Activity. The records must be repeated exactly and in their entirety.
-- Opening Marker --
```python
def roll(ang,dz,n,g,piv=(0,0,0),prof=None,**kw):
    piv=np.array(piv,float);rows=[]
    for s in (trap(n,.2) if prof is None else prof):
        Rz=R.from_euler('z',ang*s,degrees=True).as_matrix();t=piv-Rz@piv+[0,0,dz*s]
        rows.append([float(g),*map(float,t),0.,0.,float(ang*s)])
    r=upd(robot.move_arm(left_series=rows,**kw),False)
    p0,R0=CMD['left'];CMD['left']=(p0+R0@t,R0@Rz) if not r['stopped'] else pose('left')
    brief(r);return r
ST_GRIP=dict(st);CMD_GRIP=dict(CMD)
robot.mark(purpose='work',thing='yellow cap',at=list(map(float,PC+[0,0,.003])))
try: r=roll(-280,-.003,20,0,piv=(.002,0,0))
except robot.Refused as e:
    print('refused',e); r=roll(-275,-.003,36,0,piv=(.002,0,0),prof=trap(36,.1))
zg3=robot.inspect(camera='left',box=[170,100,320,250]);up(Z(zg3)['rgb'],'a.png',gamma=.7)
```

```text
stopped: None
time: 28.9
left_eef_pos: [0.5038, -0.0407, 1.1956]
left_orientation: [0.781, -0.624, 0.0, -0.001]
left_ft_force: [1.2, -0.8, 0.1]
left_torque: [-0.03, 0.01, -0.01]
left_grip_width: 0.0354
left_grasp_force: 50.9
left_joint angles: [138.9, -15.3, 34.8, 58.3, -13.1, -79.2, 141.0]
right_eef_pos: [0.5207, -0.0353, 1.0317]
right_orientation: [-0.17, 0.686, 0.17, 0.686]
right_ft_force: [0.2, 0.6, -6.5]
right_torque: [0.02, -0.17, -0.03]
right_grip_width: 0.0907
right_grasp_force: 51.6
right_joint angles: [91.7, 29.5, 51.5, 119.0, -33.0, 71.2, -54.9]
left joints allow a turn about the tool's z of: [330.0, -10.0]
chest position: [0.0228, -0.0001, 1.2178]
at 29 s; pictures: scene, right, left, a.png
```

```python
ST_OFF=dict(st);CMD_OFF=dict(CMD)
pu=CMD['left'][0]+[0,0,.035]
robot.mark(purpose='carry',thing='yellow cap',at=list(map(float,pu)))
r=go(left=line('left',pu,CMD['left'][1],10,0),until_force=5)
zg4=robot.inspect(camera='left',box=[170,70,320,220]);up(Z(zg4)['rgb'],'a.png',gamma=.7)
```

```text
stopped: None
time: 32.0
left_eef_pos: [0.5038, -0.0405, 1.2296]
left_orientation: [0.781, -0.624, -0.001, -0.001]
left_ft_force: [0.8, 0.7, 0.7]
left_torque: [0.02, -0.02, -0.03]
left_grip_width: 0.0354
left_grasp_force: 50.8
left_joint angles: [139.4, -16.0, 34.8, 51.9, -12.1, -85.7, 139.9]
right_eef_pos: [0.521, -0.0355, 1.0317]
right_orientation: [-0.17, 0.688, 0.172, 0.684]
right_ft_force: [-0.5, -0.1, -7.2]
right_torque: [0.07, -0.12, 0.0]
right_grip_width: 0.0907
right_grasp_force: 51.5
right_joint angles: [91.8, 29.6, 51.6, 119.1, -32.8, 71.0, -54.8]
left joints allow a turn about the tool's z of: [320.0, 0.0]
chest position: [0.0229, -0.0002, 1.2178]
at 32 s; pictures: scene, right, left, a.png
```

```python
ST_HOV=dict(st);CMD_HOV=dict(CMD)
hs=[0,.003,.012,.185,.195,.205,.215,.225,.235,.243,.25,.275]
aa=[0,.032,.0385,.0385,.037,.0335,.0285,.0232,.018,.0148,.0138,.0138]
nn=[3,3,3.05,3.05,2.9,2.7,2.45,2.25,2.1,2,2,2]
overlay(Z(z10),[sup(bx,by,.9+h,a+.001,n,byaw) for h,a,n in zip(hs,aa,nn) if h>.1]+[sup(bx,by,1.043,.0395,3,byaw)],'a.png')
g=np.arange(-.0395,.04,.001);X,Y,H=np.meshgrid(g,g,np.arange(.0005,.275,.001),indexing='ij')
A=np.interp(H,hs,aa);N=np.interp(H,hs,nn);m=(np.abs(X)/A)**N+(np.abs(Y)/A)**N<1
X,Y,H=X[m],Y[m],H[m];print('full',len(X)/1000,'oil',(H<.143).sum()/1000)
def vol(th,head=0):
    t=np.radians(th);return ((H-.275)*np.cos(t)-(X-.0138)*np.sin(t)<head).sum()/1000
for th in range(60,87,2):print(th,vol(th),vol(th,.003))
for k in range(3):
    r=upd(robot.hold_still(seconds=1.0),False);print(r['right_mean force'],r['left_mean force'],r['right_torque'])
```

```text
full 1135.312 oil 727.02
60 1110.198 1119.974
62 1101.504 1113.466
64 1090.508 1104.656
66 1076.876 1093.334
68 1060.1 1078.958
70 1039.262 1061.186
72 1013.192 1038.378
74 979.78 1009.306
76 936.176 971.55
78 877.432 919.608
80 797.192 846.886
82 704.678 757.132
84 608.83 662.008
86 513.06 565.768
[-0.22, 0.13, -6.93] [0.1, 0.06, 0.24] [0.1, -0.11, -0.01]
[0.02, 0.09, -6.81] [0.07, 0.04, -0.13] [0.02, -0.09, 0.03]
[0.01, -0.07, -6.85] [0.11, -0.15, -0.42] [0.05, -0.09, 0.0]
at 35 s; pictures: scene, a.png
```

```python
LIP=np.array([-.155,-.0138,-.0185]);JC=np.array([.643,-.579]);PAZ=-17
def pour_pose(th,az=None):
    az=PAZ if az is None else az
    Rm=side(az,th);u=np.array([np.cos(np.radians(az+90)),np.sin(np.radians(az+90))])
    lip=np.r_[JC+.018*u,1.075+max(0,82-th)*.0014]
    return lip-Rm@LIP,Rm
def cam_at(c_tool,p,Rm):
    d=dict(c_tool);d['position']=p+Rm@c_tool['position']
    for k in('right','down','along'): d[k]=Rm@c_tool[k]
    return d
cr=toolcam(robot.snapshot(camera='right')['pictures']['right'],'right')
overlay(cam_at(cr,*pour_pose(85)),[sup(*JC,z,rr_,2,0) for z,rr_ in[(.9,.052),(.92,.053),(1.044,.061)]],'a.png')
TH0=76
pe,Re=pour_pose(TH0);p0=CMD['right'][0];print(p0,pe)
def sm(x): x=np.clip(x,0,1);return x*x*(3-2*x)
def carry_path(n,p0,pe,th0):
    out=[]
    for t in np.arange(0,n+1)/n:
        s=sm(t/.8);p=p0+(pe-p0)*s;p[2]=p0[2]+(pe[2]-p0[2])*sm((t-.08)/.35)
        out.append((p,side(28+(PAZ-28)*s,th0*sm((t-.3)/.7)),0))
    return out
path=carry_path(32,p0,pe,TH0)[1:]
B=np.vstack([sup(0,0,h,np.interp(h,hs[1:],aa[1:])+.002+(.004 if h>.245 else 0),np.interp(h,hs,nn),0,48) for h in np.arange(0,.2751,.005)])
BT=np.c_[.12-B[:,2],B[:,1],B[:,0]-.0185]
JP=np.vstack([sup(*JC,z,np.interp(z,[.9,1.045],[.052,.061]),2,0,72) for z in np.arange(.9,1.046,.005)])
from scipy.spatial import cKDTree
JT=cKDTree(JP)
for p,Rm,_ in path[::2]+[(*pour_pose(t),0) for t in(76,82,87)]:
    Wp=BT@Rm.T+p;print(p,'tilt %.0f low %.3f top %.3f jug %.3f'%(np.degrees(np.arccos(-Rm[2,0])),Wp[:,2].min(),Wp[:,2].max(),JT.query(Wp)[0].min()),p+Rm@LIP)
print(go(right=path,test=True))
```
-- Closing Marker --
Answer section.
```python
def roll(ang,dz,n,g,piv=(0,0,0),prof=None,**kw):
    piv=np.array(piv,float);rows=[]
    for s in (trap(n,.2) if prof is None else prof):
        Rz=R.from_euler('z',ang*s,degrees=True).as_matrix();t=piv-Rz@piv+[0,0,dz*s]
        rows.append([float(g),*map(float,t),0.,0.,float(ang*s)])
    r=upd(robot.move_arm(left_series=rows,**kw),False)
    p0,R0=CMD['left'];CMD['left']=(p0+R0@t,R0@Rz) if not r['stopped'] else pose('left')
    brief(r);return r
ST_GRIP=dict(st);CMD_GRIP=dict(CMD)
robot.mark(purpose='work',thing='yellow cap',at=list(map(float,PC+[0,0,.003])))
try: r=roll(-280,-.003,20,0,piv=(.002,0,0))
except robot.Refused as e:
    print('refused',e); r=roll(-275,-.003,36,0,piv=(.002,0,0),prof=trap(36,.1))
zg3=robot.inspect(camera='left',box=[170,100,320,250]);up(Z(zg3)['rgb'],'a.png',gamma=.7)
```

```text
stopped: None
time: 28.9
left_eef_pos: [0.5038, -0.0407, 1.1956]
left_orientation: [0.781, -0.624, 0.0, -0.001]
left_ft_force: [1.2, -0.8, 0.1]
left_torque: [-0.03, 0.01, -0.01]
left_grip_width: 0.0354
left_grasp_force: 50.9
left_joint angles: [138.9, -15.3, 34.8, 58.3, -13.1, -79.2, 141.0]
right_eef_pos: [0.5207, -0.0353, 1.0317]
right_orientation: [-0.17, 0.686, 0.17, 0.686]
right_ft_force: [0.2, 0.6, -6.5]
right_torque: [0.02, -0.17, -0.03]
right_grip_width: 0.0907
right_grasp_force: 51.6
right_joint angles: [91.7, 29.5, 51.5, 119.0, -33.0, 71.2, -54.9]
left joints allow a turn about the tool's z of: [330.0, -10.0]
chest position: [0.0228, -0.0001, 1.2178]
at 29 s; pictures: scene, right, left, a.png
```

```python
ST_OFF=dict(st);CMD_OFF=dict(CMD)
pu=CMD['left'][0]+[0,0,.035]
robot.mark(purpose='carry',thing='yellow cap',at=list(map(float,pu)))
r=go(left=line('left',pu,CMD['left'][1],10,0),until_force=5)
zg4=robot.inspect(camera='left',box=[170,70,320,220]);up(Z(zg4)['rgb'],'a.png',gamma=.7)
```

```text
stopped: None
time: 32.0
left_eef_pos: [0.5038, -0.0405, 1.2296]
left_orientation: [0.781, -0.624, -0.001, -0.001]
left_ft_force: [0.8, 0.7, 0.7]
left_torque: [0.02, -0.02, -0.03]
left_grip_width: 0.0354
left_grasp_force: 50.8
left_joint angles: [139.4, -16.0, 34.8, 51.9, -12.1, -85.7, 139.9]
right_eef_pos: [0.521, -0.0355, 1.0317]
right_orientation: [-0.17, 0.688, 0.172, 0.684]
right_ft_force: [-0.5, -0.1, -7.2]
right_torque: [0.07, -0.12, 0.0]
right_grip_width: 0.0907
right_grasp_force: 51.5
right_joint angles: [91.8, 29.6, 51.6, 119.1, -32.8, 71.0, -54.8]
left joints allow a turn about the tool's z of: [320.0, 0.0]
chest position: [0.0229, -0.0002, 1.2178]
at 32 s; pictures: scene, right, left, a.png
```

```python
ST_HOV=dict(st);CMD_HOV=dict(CMD)
hs=[0,.003,.012,.185,.195,.205,.215,.225,.235,.243,.25,.275]
aa=[0,.032,.0385,.0385,.037,.0335,.0285,.0232,.018,.0148,.0138,.0138]
nn=[3,3,3.05,3.05,2.9,2.7,2.45,2.25,2.1,2,2,2]
overlay(Z(z10),[sup(bx,by,.9+h,a+.001,n,byaw) for h,a,n in zip(hs,aa,nn) if h>.1]+[sup(bx,by,1.043,.0395,3,byaw)],'a.png')
g=np.arange(-.0395,.04,.001);X,Y,H=np.meshgrid(g,g,np.arange(.0005,.275,.001),indexing='ij')
A=np.interp(H,hs,aa);N=np.interp(H,hs,nn);m=(np.abs(X)/A)**N+(np.abs(Y)/A)**N<1
X,Y,H=X[m],Y[m],H[m];print('full',len(X)/1000,'oil',(H<.143).sum()/1000)
def vol(th,head=0):
    t=np.radians(th);return ((H-.275)*np.cos(t)-(X-.0138)*np.sin(t)<head).sum()/1000
for th in range(60,87,2):print(th,vol(th),vol(th,.003))
for k in range(3):
    r=upd(robot.hold_still(seconds=1.0),False);print(r['right_mean force'],r['left_mean force'],r['right_torque'])
```

```text
full 1135.312 oil 727.02
60 1110.198 1119.974
62 1101.504 1113.466
64 1090.508 1104.656
66 1076.876 1093.334
68 1060.1 1078.958
70 1039.262 1061.186
72 1013.192 1038.378
74 979.78 1009.306
76 936.176 971.55
78 877.432 919.608
80 797.192 846.886
82 704.678 757.132
84 608.83 662.008
86 513.06 565.768
[-0.22, 0.13, -6.93] [0.1, 0.06, 0.24] [0.1, -0.11, -0.01]
[0.02, 0.09, -6.81] [0.07, 0.04, -0.13] [0.02, -0.09, 0.03]
[0.01, -0.07, -6.85] [0.11, -0.15, -0.42] [0.05, -0.09, 0.0]
at 35 s; pictures: scene, a.png
```

```python
LIP=np.array([-.155,-.0138,-.0185]);JC=np.array([.643,-.579]);PAZ=-17
def pour_pose(th,az=None):
    az=PAZ if az is None else az
    Rm=side(az,th);u=np.array([np.cos(np.radians(az+90)),np.sin(np.radians(az+90))])
    lip=np.r_[JC+.018*u,1.075+max(0,82-th)*.0014]
    return lip-Rm@LIP,Rm
def cam_at(c_tool,p,Rm):
    d=dict(c_tool);d['position']=p+Rm@c_tool['position']
    for k in('right','down','along'): d[k]=Rm@c_tool[k]
    return d
cr=toolcam(robot.snapshot(camera='right')['pictures']['right'],'right')
overlay(cam_at(cr,*pour_pose(85)),[sup(*JC,z,rr_,2,0) for z,rr_ in[(.9,.052),(.92,.053),(1.044,.061)]],'a.png')
TH0=76
pe,Re=pour_pose(TH0);p0=CMD['right'][0];print(p0,pe)
def sm(x): x=np.clip(x,0,1);return x*x*(3-2*x)
def carry_path(n,p0,pe,th0):
    out=[]
    for t in np.arange(0,n+1)/n:
        s=sm(t/.8);p=p0+(pe-p0)*s;p[2]=p0[2]+(pe[2]-p0[2])*sm((t-.08)/.35)
        out.append((p,side(28+(PAZ-28)*s,th0*sm((t-.3)/.7)),0))
    return out
path=carry_path(32,p0,pe,TH0)[1:]
B=np.vstack([sup(0,0,h,np.interp(h,hs[1:],aa[1:])+.002+(.004 if h>.245 else 0),np.interp(h,hs,nn),0,48) for h in np.arange(0,.2751,.005)])
BT=np.c_[.12-B[:,2],B[:,1],B[:,0]-.0185]
JP=np.vstack([sup(*JC,z,np.interp(z,[.9,1.045],[.052,.061]),2,0,72) for z in np.arange(.9,1.046,.005)])
from scipy.spatial import cKDTree
JT=cKDTree(JP)
for p,Rm,_ in path[::2]+[(*pour_pose(t),0) for t in(76,82,87)]:
    Wp=BT@Rm.T+p;print(p,'tilt %.0f low %.3f top %.3f jug %.3f'%(np.degrees(np.arccos(-Rm[2,0])),Wp[:,2].min(),Wp[:,2].max(),JT.query(Wp)[0].min()),p+Rm@LIP)
print(go(right=path,test=True))
```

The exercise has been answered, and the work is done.